17. For the reasons mentioned above, we confirm the findings of the learned District Judge, which he recorded in respect of issues Nos. 1 and 2. There appears to be no collusion between the husband and the wife. On the basis of the evidence led in the case, the learned District Judge was right in granting a decree for dissolution of the marriage as prayed for by the husband on the ground that the wife has been guilty of adultery.

18. Now we take up the question of award of damages to the husband. The learned District Judge has directed that the husband will be entitled to receive, from the adulterer, a sum of Rs. 1,000/-as damages. Section 34 of the Act reads as under,--

'34. Husband may claim damages from the Adulterer. Any husband may either in a petition for dissolution of marriage or for judicial separation, or in a petition to the District Court or the High Court limited to such objects only claim damages from any person on the ground of his having committed adultery with the wife of such petitioner.

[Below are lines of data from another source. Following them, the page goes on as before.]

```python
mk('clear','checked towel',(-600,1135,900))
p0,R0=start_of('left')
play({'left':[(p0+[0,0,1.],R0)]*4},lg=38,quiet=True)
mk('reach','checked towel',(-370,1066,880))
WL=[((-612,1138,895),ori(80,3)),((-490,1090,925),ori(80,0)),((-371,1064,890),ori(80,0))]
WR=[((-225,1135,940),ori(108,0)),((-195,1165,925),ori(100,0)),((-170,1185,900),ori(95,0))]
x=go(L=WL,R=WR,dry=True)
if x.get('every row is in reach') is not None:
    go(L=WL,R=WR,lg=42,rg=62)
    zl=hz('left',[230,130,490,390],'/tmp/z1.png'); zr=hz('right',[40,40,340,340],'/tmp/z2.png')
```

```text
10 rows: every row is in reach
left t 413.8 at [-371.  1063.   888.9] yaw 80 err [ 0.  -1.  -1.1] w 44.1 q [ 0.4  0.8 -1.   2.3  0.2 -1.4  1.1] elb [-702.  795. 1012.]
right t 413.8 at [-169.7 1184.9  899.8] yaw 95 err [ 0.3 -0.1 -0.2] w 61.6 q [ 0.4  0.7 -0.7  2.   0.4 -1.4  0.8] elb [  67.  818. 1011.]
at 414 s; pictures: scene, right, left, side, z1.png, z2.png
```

Such petition shall be served on the alleged adulterer and the wife, unless the Court dispenses with such service, or directs some other service to be substituted.

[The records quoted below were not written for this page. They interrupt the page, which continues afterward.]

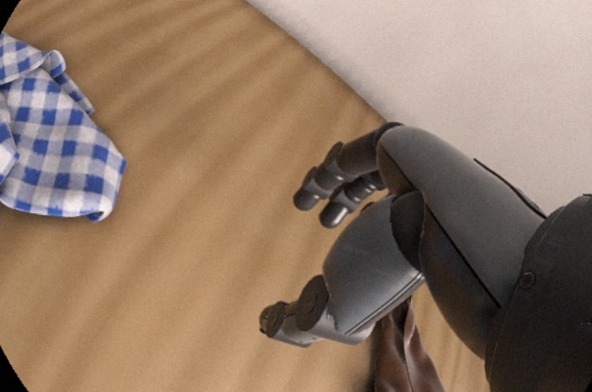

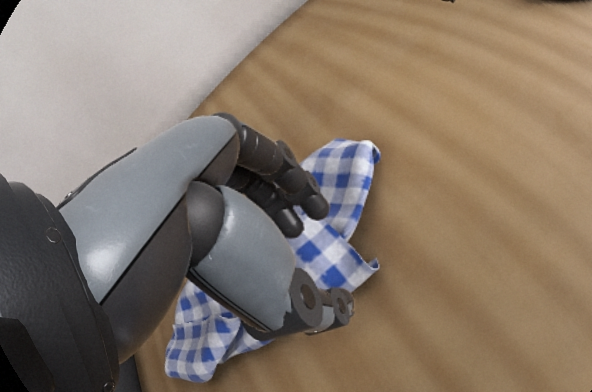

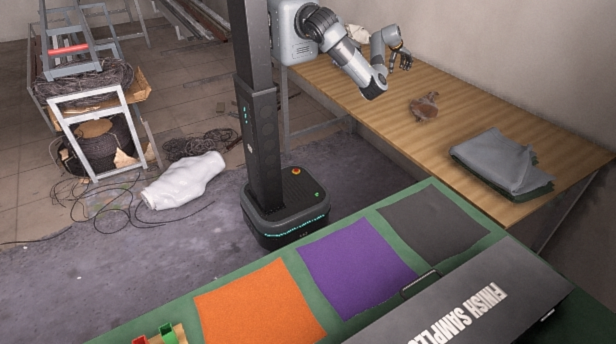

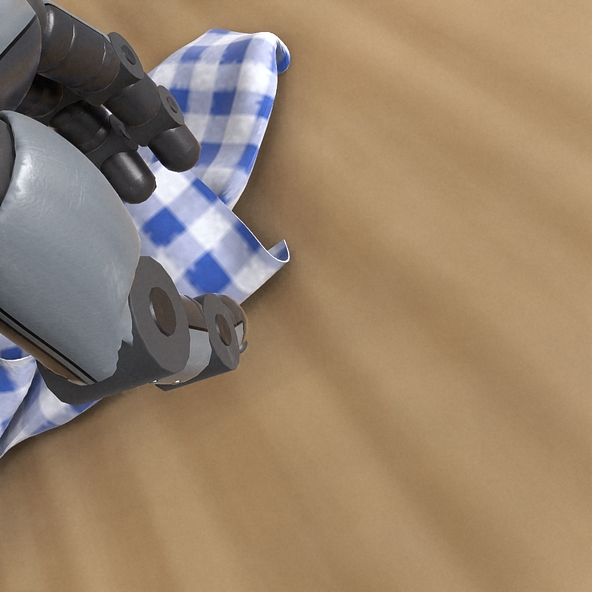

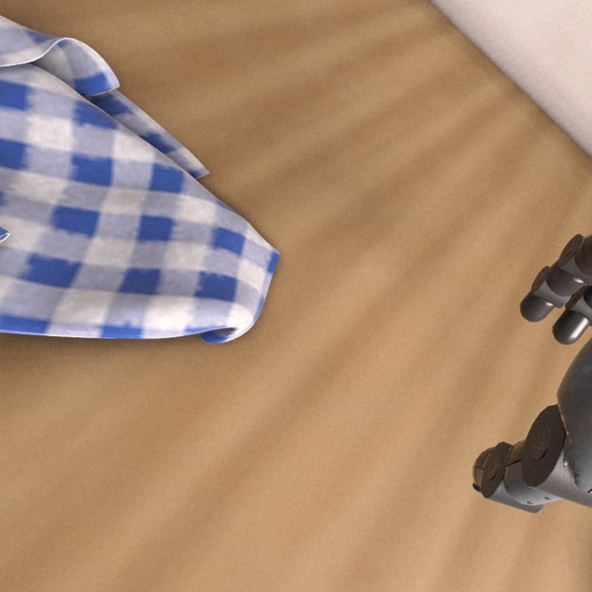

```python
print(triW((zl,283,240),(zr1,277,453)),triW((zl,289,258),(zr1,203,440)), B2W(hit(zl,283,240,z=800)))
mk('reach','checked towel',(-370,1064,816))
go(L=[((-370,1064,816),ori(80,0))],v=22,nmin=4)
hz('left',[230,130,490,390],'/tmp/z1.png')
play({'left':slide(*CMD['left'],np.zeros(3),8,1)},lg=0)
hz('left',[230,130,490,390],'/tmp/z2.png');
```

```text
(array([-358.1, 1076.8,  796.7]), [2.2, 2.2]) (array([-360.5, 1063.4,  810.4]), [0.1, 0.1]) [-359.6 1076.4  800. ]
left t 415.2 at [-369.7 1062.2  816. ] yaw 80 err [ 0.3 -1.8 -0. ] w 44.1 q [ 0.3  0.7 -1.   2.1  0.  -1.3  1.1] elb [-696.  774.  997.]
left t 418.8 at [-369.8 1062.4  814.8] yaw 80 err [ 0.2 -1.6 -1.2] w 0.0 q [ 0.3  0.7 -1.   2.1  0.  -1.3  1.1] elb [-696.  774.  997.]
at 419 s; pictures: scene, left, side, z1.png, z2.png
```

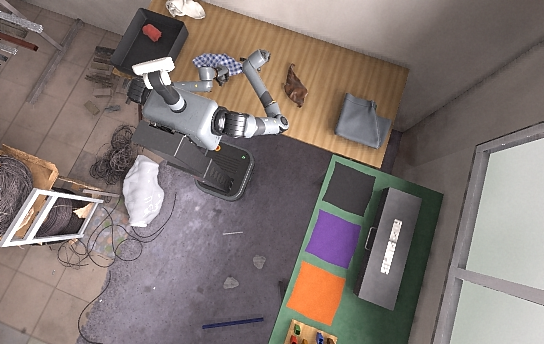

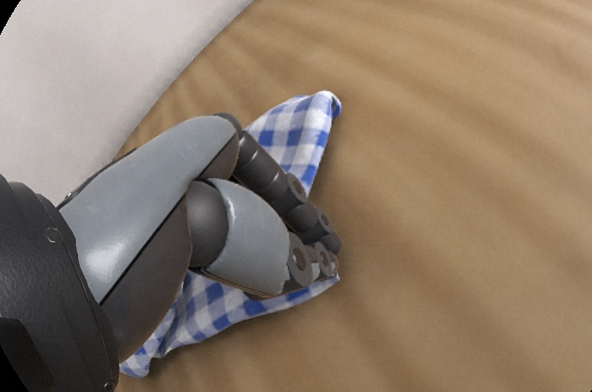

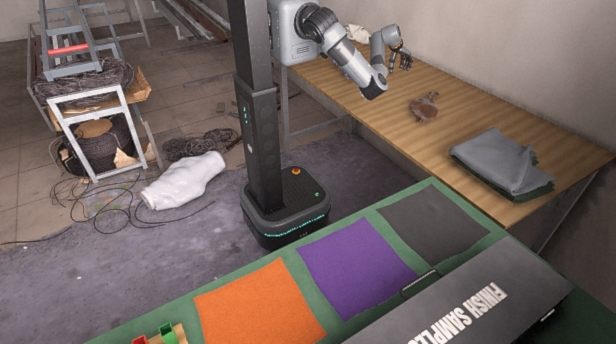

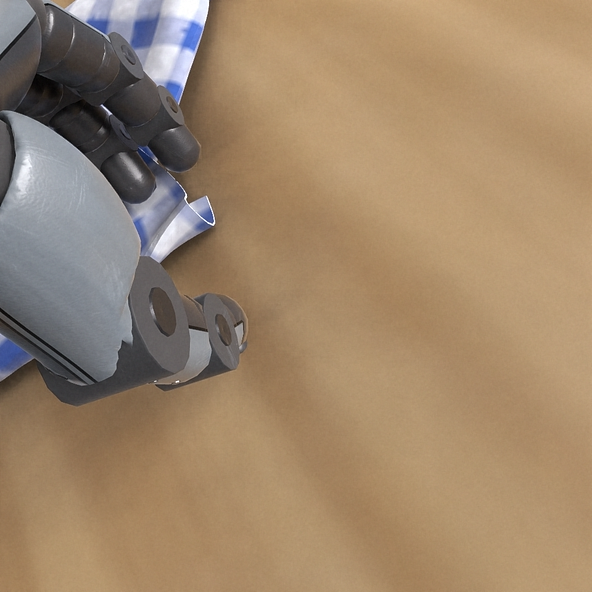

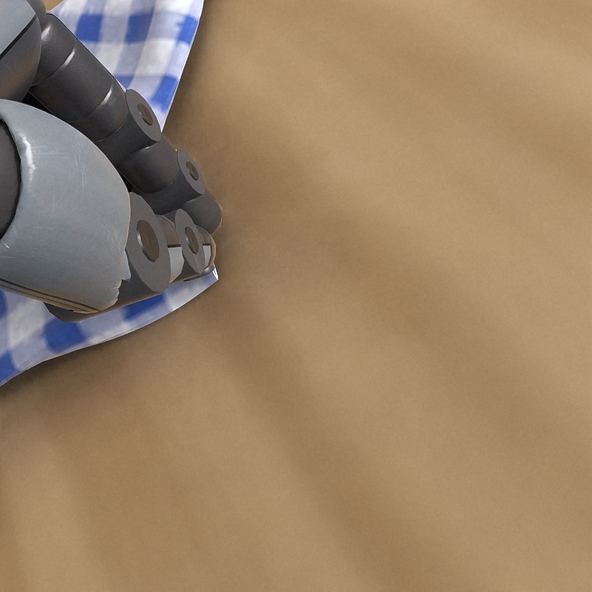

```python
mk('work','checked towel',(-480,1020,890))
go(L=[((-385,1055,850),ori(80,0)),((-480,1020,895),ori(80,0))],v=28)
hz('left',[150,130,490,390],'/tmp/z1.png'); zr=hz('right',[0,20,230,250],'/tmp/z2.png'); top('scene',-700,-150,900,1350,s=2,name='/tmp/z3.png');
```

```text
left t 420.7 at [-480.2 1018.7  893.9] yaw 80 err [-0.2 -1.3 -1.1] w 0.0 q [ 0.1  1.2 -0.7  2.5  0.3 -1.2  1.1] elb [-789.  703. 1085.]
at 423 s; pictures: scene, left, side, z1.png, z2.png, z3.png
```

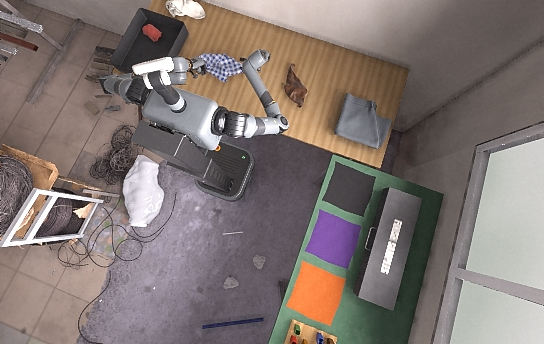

The damages to toe recovered on any such petition shall be ascertained by the said Court, although the respondents or either of them may not appear.

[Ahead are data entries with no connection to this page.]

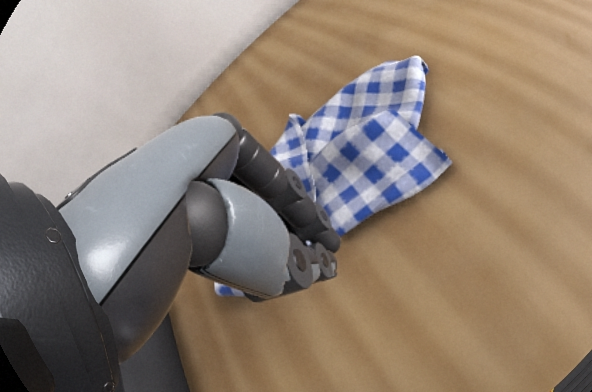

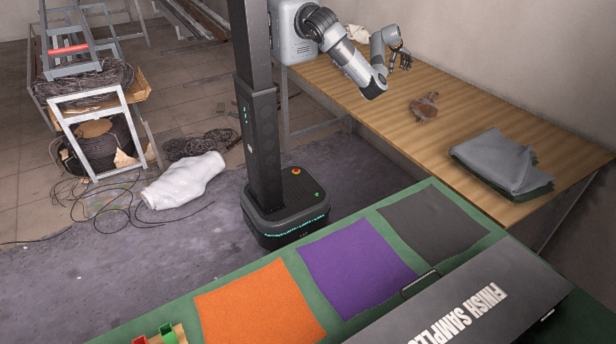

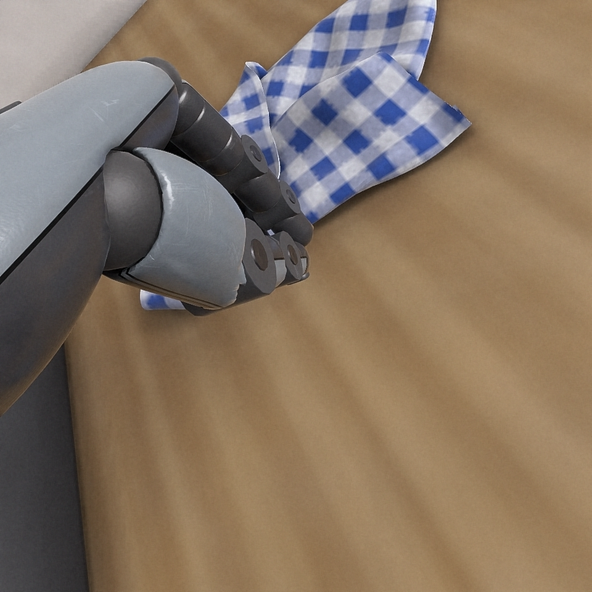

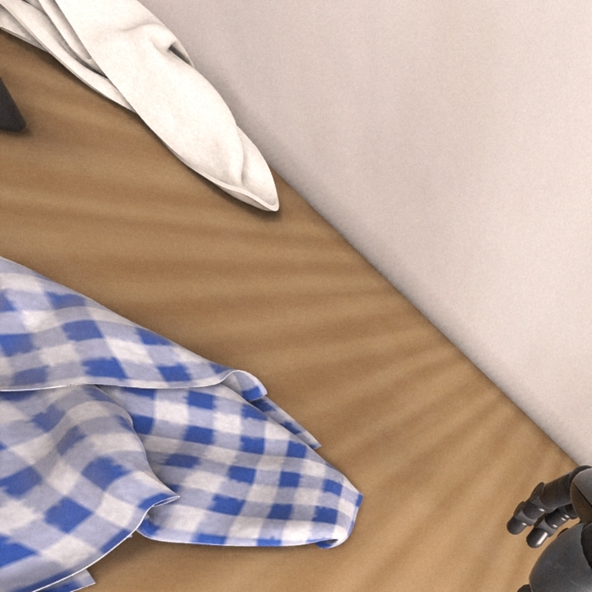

After the decision has been given, the Court may direct in what manner such damages shall be paid or applied.'

According to this Section, compensation, is given to the husband for the loss which he has sustained and not punitive, damages. In case actual loss or injury suffered by the husband on account of the adultery is not established, the husband is not entitled to damages. In the case of award of damages to the husband from the adulterer, it is necessary to consider the circumstances of the married life of the husband and the wife from the beginning. We are supported in this view by the observations made in George Arthur's case AIR 1931 Oudh 259. In W. H. Thomas v. Mrs. Thomas, AIR 1925 Cal 585 it was held that the object of awarding damages against an adulterer is not to punish at all and all that the law permits to be given is compensation for the loss which the husband has sustained. In D'Cruz v. Mrs. D'Cruz, AIR 1927 Oudh 34 it was observed,--

'...There are at least three points to be considered in measuring the damages; (1) How has the husband demeaned himself, (2) did he and his wife live happily together; and (3) the position of the partner in adultery, though the actual means of the man have nothing to do with the question.'

In the petition, the husband has made no averment for claiming damages from the adulterer. In para 24 dealing with the reliefs, amongst others, it has been stated by the husband that the adulterer may be directed to pay a sum of Rupees 5,000/- to the husband as damages by reason of his having committed adultery with the wife. In his statement as PW 1, he has said nothing regarding his claim for damages under Section 34 of the Act. As there is no allegation about the damages in the petition and as there is no evidence about the injury which the husband had suffered as a result of the conduct of the adulterer, we hold that the learned District Judge was not justified in directing the adulterer to pay Rs. 1000/- as damages to the husband under Section 34 of the Act.

19. It follows from the discussion made hereinabove that the decree nisi should be confirmed and the direction awarding damages in the sum of Rupees 1000/- should be set aside.

20. The decree nisi is accordingly confirmed and the appeal of the adulterer is allowed in part and the direction made under Section 34 of the Act for awarding Rs. 1000/- as damages to the husband by the adulterer is set aside. There will be no order as to costs.